WILLMAR - Producing, processing and selling beef, turkey, milk and more is no longer enough for the agriculture and food industry.
To win the hearts, if not the wallets, of the public, food companies must engage consumers with transparency and social responsibility, panel participants said during a discussion Wednesday at Willmar’s MinnWest Technology Campus.
“One of the things we’ve realized as an industry is we can’t sit back,” said Joe Swedberg, vice president of legislative affairs for Hormel Foods.
The panel discussion was one of several presentations at an animal science conference, hosted annually at the technology campus to bring together ag scientists, food industry leaders, policymakers and economic experts to hear the latest trends affecting American food production.
The distance between the chicken barn and Twitter has become exceedingly short, making it more important than ever for the food industry to demonstrate social responsibility, panel participants said.
“There’s not a premium for doing what’s right.

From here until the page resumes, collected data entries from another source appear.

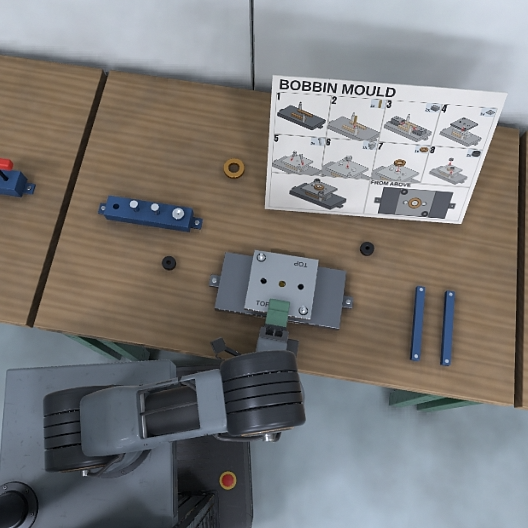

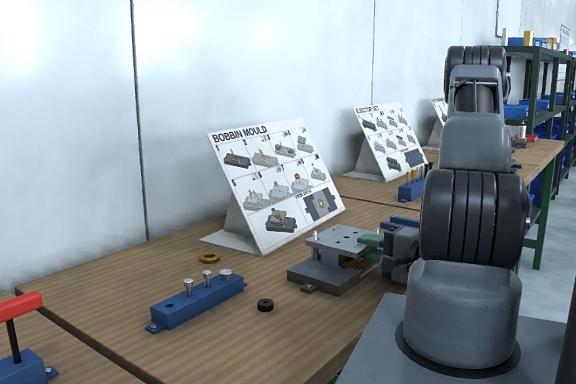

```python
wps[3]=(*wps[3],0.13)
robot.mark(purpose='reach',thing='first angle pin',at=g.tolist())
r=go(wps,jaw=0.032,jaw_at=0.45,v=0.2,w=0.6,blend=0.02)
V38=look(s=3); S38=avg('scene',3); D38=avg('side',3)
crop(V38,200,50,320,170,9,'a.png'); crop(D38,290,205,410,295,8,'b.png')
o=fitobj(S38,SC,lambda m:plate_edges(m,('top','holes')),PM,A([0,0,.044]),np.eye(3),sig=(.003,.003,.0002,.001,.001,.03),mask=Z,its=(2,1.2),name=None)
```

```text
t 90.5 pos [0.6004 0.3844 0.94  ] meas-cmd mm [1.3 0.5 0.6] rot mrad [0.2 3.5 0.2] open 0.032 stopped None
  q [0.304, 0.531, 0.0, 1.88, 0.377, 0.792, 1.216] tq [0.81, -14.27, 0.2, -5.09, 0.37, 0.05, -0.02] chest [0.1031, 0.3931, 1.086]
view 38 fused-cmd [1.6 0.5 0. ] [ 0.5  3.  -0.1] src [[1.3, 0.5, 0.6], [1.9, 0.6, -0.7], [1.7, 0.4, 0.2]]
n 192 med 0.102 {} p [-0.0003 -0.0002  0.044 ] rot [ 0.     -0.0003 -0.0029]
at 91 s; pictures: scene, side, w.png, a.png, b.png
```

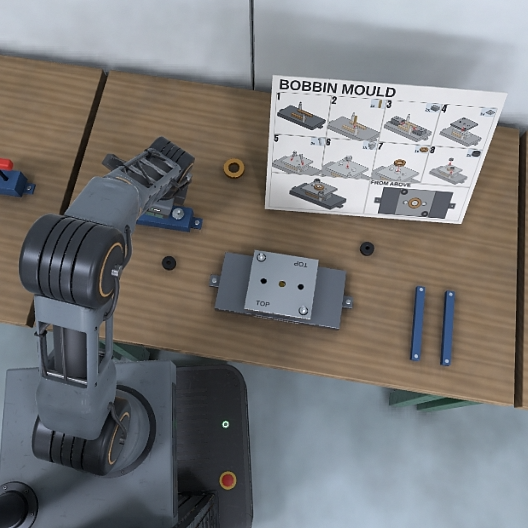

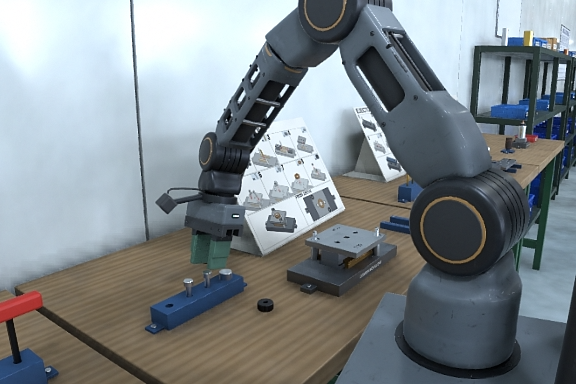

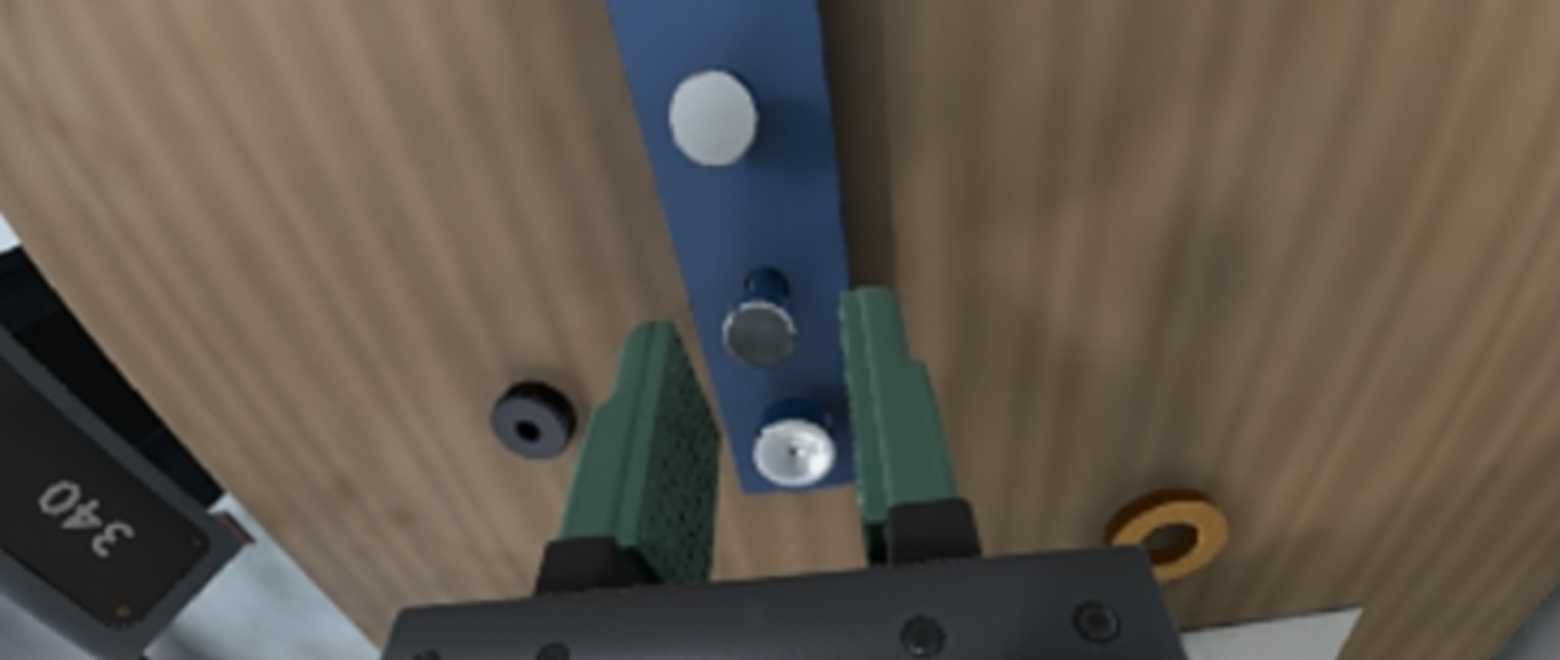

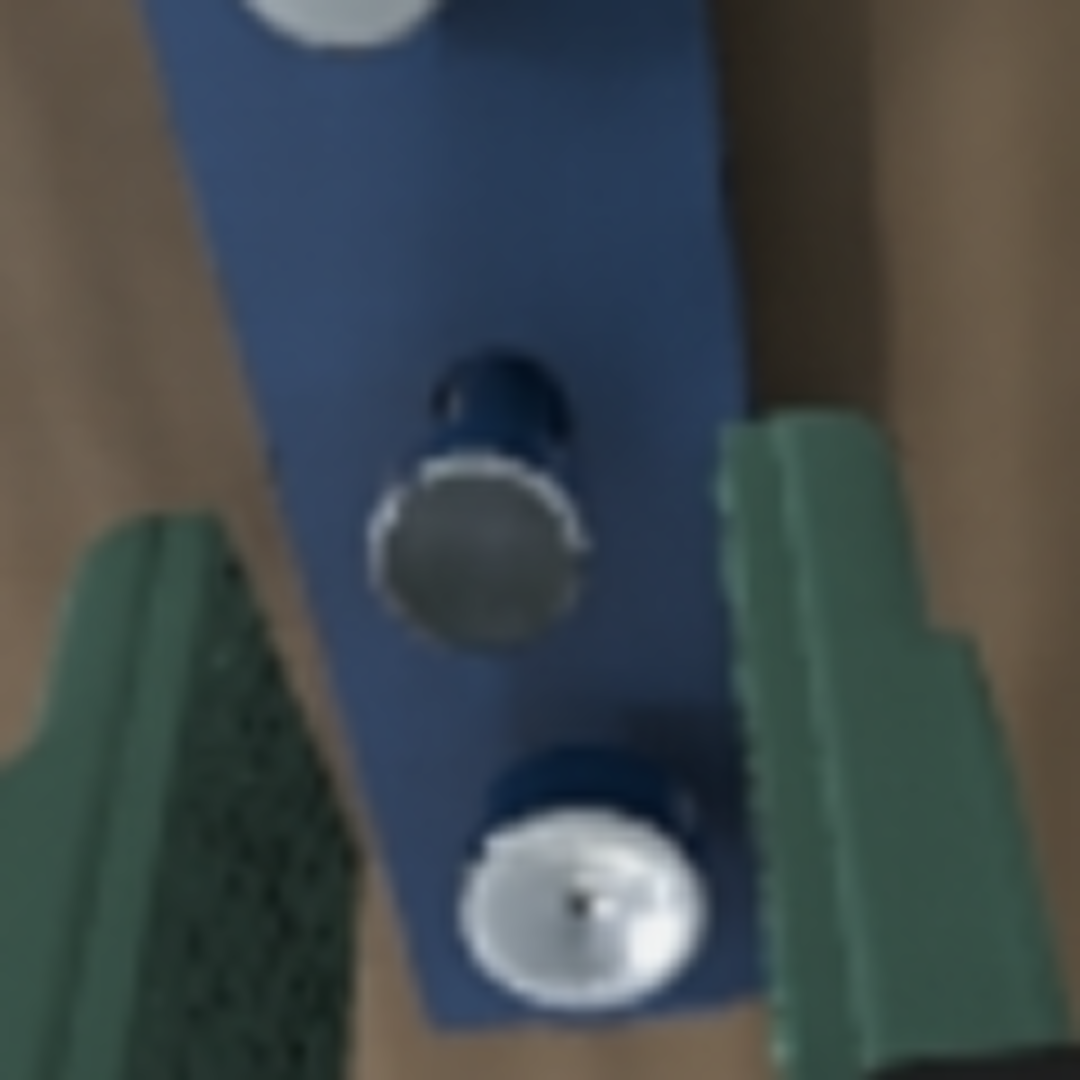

There’s a penalty for not doing what’s right,” said Charlie Arnot, CEO of the Center for Food Integrity and panel moderator.
Arnot cited research conducted by his consulting firm, CMA, on consumer attitudes toward the food industry. One of the key findings: Consumers were more likely to trust small farms and small food companies. The larger the farm or company, the less likely they were to believe that principles would come before profits.
A bias against so-called big food “is real,” Arnot said. “It’s something that we experience today in agriculture.”
In a complex consumer environment where a single negative video can go viral in the social media, agriculture and the food industry can’t afford to downplay the value of behaving ethically, he said.
When companies are actively transparent, invite their stakeholders to engage with them and openly admit their mistakes, they can build social goodwill and display values that are consistent with what consumers expect of them, Arnot said.
“Simply educating the public is not going to be successful,” he said. “We have to engage them.”
He added: “Once you lose that social license, you move to social control and it’s much more costly. … The consequences from a bad actor don’t accrue just to the bad actor. We have a shared interest in maintaining the social license.”
Panelists Swedberg and Bob Lefebvre, senior vice president of industry relations for the Midwest Dairy Association, both graded agriculture’s current state of transparency with a C or C-plus.
The industry isn’t always comfortable with public relations and has at times been slow to recognize the importance of being proactive, they said.
There’s room for improvement in identifying bad actors, Lefebvre said. “We have to be brave enough, maybe perhaps, to call them out.”
American agriculture is continuously adopting new technology for better animal care and is forging ahead with innovations to help feed a hungry world - a story that the public ought to hear, the panelists said.
In the future, it will be especially important to reach out to millennials as they become a larger force in the economy, Lefebvre said.
“That’s the market that will be setting the tone for what’s happening in the United States. … We have to make sure that we are talking to them and sharing their values,” he said.